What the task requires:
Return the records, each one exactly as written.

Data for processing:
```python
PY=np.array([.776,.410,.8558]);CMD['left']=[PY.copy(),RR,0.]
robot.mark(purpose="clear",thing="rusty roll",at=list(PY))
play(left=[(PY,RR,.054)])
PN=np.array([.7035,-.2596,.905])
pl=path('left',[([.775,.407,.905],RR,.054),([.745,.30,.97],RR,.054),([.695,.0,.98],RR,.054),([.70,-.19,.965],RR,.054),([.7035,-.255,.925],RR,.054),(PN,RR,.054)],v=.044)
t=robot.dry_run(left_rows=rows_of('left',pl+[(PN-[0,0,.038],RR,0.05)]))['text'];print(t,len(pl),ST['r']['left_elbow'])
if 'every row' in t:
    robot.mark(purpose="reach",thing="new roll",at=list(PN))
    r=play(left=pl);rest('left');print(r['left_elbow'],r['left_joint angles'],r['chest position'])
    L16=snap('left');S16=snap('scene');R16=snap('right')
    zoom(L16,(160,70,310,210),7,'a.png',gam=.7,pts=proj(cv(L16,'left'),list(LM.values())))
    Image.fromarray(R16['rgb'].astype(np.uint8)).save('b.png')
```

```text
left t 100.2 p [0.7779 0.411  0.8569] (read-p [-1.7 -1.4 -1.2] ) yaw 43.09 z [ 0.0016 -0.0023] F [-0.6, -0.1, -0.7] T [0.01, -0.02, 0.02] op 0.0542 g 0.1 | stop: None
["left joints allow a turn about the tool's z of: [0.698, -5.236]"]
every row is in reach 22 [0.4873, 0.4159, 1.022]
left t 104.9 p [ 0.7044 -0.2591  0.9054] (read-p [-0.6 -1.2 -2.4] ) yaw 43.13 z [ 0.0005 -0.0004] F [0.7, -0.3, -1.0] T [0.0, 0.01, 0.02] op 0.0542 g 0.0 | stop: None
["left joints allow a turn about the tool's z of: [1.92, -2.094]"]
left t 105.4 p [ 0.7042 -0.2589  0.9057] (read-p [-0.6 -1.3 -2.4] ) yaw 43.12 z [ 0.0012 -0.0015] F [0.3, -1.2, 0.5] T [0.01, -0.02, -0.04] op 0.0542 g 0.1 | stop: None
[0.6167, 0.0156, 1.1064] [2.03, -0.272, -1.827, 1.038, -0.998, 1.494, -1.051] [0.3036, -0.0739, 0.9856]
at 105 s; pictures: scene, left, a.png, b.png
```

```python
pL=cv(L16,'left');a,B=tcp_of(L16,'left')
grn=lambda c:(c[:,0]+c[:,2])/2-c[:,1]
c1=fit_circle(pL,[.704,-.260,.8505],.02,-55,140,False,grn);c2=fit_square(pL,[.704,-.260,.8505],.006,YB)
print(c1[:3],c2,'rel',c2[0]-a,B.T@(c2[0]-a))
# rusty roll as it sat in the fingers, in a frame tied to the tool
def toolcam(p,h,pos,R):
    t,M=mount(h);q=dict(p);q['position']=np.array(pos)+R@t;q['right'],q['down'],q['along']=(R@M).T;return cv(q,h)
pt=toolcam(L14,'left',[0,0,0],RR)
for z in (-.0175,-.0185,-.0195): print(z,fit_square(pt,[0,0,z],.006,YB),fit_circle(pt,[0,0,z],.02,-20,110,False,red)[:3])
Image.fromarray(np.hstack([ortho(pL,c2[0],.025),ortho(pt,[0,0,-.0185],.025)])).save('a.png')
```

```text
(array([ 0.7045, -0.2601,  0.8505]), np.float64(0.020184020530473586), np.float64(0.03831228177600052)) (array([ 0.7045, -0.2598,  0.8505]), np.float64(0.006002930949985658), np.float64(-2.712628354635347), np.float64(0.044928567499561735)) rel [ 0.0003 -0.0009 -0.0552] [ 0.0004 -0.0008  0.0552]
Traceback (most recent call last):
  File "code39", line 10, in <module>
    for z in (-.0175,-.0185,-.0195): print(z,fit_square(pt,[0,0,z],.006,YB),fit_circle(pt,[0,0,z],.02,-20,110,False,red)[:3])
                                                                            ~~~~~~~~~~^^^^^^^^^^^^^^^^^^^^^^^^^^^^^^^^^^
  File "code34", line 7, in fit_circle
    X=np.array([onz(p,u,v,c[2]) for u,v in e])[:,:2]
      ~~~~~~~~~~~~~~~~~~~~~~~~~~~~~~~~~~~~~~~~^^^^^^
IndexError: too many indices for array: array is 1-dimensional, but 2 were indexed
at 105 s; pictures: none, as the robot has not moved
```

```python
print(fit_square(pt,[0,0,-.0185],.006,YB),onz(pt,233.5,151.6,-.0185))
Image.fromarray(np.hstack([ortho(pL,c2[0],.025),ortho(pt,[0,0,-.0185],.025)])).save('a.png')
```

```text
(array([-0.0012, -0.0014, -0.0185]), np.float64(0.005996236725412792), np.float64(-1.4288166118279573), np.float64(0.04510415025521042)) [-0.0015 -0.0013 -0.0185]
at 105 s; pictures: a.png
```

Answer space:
```python
PY=np.array([.776,.410,.8558]);CMD['left']=[PY.copy(),RR,0.]
robot.mark(purpose="clear",thing="rusty roll",at=list(PY))
play(left=[(PY,RR,.054)])
PN=np.array([.7035,-.2596,.905])
pl=path('left',[([.775,.407,.905],RR,.054),([.745,.30,.97],RR,.054),([.695,.0,.98],RR,.054),([.70,-.19,.965],RR,.054),([.7035,-.255,.925],RR,.054),(PN,RR,.054)],v=.044)
t=robot.dry_run(left_rows=rows_of('left',pl+[(PN-[0,0,.038],RR,0.05)]))['text'];print(t,len(pl),ST['r']['left_elbow'])
if 'every row' in t:
    robot.mark(purpose="reach",thing="new roll",at=list(PN))
    r=play(left=pl);rest('left');print(r['left_elbow'],r['left_joint angles'],r['chest position'])
    L16=snap('left');S16=snap('scene');R16=snap('right')
    zoom(L16,(160,70,310,210),7,'a.png',gam=.7,pts=proj(cv(L16,'left'),list(LM.values())))
    Image.fromarray(R16['rgb'].astype(np.uint8)).save('b.png')
```

```text
left t 100.2 p [0.7779 0.411  0.8569] (read-p [-1.7 -1.4 -1.2] ) yaw 43.09 z [ 0.0016 -0.0023] F [-0.6, -0.1, -0.7] T [0.01, -0.02, 0.02] op 0.0542 g 0.1 | stop: None
["left joints allow a turn about the tool's z of: [0.698, -5.236]"]
every row is in reach 22 [0.4873, 0.4159, 1.022]
left t 104.9 p [ 0.7044 -0.2591  0.9054] (read-p [-0.6 -1.2 -2.4] ) yaw 43.13 z [ 0.0005 -0.0004] F [0.7, -0.3, -1.0] T [0.0, 0.01, 0.02] op 0.0542 g 0.0 | stop: None
["left joints allow a turn about the tool's z of: [1.92, -2.094]"]
left t 105.4 p [ 0.7042 -0.2589  0.9057] (read-p [-0.6 -1.3 -2.4] ) yaw 43.12 z [ 0.0012 -0.0015] F [0.3, -1.2, 0.5] T [0.01, -0.02, -0.04] op 0.0542 g 0.1 | stop: None
[0.6167, 0.0156, 1.1064] [2.03, -0.272, -1.827, 1.038, -0.998, 1.494, -1.051] [0.3036, -0.0739, 0.9856]
at 105 s; pictures: scene, left, a.png, b.png
```

```python
pL=cv(L16,'left');a,B=tcp_of(L16,'left')
grn=lambda c:(c[:,0]+c[:,2])/2-c[:,1]
c1=fit_circle(pL,[.704,-.260,.8505],.02,-55,140,False,grn);c2=fit_square(pL,[.704,-.260,.8505],.006,YB)
print(c1[:3],c2,'rel',c2[0]-a,B.T@(c2[0]-a))
# rusty roll as it sat in the fingers, in a frame tied to the tool
def toolcam(p,h,pos,R):
    t,M=mount(h);q=dict(p);q['position']=np.array(pos)+R@t;q['right'],q['down'],q['along']=(R@M).T;return cv(q,h)
pt=toolcam(L14,'left',[0,0,0],RR)
for z in (-.0175,-.0185,-.0195): print(z,fit_square(pt,[0,0,z],.006,YB),fit_circle(pt,[0,0,z],.02,-20,110,False,red)[:3])
Image.fromarray(np.hstack([ortho(pL,c2[0],.025),ortho(pt,[0,0,-.0185],.025)])).save('a.png')
```

```text
(array([ 0.7045, -0.2601,  0.8505]), np.float64(0.020184020530473586), np.float64(0.03831228177600052)) (array([ 0.7045, -0.2598,  0.8505]), np.float64(0.006002930949985658), np.float64(-2.712628354635347), np.float64(0.044928567499561735)) rel [ 0.0003 -0.0009 -0.0552] [ 0.0004 -0.0008  0.0552]
Traceback (most recent call last):
  File "code39", line 10, in <module>
    for z in (-.0175,-.0185,-.0195): print(z,fit_square(pt,[0,0,z],.006,YB),fit_circle(pt,[0,0,z],.02,-20,110,False,red)[:3])
                                                                            ~~~~~~~~~~^^^^^^^^^^^^^^^^^^^^^^^^^^^^^^^^^^
  File "code34", line 7, in fit_circle
    X=np.array([onz(p,u,v,c[2]) for u,v in e])[:,:2]
      ~~~~~~~~~~~~~~~~~~~~~~~~~~~~~~~~~~~~~~~~^^^^^^
IndexError: too many indices for array: array is 1-dimensional, but 2 were indexed
at 105 s; pictures: none, as the robot has not moved
```

```python
print(fit_square(pt,[0,0,-.0185],.006,YB),onz(pt,233.5,151.6,-.0185))
Image.fromarray(np.hstack([ortho(pL,c2[0],.025),ortho(pt,[0,0,-.0185],.025)])).save('a.png')
```

```text
(array([-0.0012, -0.0014, -0.0185]), np.float64(0.005996236725412792), np.float64(-1.4288166118279573), np.float64(0.04510415025521042)) [-0.0015 -0.0013 -0.0185]
at 105 s; pictures: a.png
```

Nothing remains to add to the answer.